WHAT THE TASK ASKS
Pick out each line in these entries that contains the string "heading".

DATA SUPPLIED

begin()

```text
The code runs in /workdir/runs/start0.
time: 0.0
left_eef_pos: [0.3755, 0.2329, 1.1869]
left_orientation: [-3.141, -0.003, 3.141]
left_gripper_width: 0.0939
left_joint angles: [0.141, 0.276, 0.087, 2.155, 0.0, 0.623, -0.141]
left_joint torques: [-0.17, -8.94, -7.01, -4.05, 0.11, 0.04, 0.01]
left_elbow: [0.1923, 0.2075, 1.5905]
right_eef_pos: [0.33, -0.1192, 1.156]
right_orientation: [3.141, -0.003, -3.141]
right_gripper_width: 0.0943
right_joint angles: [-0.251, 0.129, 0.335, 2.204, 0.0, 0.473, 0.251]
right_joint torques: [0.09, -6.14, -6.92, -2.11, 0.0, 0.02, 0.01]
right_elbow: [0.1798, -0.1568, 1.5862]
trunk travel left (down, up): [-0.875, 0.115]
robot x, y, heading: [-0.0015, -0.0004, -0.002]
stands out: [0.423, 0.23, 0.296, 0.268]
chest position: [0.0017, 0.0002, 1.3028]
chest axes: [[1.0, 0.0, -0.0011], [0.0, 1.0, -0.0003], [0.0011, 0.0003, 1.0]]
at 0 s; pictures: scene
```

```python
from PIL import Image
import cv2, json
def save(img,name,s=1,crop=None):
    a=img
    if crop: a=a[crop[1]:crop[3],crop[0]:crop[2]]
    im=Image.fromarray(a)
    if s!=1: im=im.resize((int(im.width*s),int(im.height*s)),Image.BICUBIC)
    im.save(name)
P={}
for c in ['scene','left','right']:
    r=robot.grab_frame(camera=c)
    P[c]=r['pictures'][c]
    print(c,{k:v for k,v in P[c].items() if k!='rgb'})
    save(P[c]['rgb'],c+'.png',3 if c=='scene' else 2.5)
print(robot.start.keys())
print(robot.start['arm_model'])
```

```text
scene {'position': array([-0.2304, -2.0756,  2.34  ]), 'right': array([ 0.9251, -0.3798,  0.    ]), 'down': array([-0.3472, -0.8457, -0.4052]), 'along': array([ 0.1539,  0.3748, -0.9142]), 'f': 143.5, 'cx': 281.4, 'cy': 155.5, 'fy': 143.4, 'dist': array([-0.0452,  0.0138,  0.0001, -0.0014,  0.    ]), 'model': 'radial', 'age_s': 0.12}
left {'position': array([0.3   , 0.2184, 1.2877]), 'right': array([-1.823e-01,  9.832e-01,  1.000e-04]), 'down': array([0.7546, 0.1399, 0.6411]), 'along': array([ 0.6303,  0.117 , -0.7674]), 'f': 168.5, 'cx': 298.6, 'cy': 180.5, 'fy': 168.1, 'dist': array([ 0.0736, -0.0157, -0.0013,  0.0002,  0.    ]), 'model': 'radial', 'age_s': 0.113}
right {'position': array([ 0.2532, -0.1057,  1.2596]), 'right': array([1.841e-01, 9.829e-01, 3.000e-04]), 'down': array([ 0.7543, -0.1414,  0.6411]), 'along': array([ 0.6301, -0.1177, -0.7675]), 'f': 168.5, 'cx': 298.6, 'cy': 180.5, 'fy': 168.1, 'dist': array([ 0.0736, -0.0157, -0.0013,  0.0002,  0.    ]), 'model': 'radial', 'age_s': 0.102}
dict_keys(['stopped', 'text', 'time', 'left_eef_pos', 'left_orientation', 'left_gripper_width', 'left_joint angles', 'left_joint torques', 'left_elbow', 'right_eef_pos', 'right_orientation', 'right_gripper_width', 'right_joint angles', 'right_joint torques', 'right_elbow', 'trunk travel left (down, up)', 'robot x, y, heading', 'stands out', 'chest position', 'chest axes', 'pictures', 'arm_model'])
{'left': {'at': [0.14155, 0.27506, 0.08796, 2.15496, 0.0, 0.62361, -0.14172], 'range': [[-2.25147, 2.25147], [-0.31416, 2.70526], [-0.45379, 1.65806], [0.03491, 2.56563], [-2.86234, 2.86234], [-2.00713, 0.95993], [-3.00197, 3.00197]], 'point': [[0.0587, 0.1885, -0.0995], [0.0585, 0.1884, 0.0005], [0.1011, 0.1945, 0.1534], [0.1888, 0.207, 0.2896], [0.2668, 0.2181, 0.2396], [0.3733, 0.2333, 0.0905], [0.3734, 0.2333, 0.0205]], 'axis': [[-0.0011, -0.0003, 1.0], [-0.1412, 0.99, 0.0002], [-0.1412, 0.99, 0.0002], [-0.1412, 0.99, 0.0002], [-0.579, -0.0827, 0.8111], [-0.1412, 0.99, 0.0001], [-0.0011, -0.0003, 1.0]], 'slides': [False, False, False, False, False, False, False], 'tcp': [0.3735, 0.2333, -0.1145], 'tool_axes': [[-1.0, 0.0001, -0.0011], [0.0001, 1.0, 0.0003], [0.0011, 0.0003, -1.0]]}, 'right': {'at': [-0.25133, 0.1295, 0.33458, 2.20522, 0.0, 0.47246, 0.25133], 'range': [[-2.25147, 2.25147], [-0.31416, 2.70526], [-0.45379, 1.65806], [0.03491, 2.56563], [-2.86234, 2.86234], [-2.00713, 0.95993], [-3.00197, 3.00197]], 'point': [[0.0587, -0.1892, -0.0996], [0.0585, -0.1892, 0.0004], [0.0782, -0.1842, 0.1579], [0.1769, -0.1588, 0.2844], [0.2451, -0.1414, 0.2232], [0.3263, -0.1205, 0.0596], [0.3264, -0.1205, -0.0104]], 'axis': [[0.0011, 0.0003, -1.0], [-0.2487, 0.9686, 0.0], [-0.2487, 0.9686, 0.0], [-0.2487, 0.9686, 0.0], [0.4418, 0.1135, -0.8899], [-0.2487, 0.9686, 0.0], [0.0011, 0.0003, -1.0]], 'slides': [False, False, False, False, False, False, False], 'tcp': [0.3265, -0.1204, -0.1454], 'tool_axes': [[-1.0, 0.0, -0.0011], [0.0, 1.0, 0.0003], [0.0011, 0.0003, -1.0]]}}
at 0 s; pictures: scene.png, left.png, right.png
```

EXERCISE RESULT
robot x, y, heading: [-0.0015, -0.0004, -0.002]
dict_keys(['stopped', 'text', 'time', 'left_eef_pos', 'left_orientation', 'left_gripper_width', 'left_joint angles', 'left_joint torques', 'left_elbow', 'right_eef_pos', 'right_orientation', 'right_gripper_width', 'right_joint angles', 'right_joint torques', 'right_elbow', 'trunk travel left (down, up)', 'robot x, y, heading', 'stands out', 'chest position', 'chest axes', 'pictures', 'arm_model'])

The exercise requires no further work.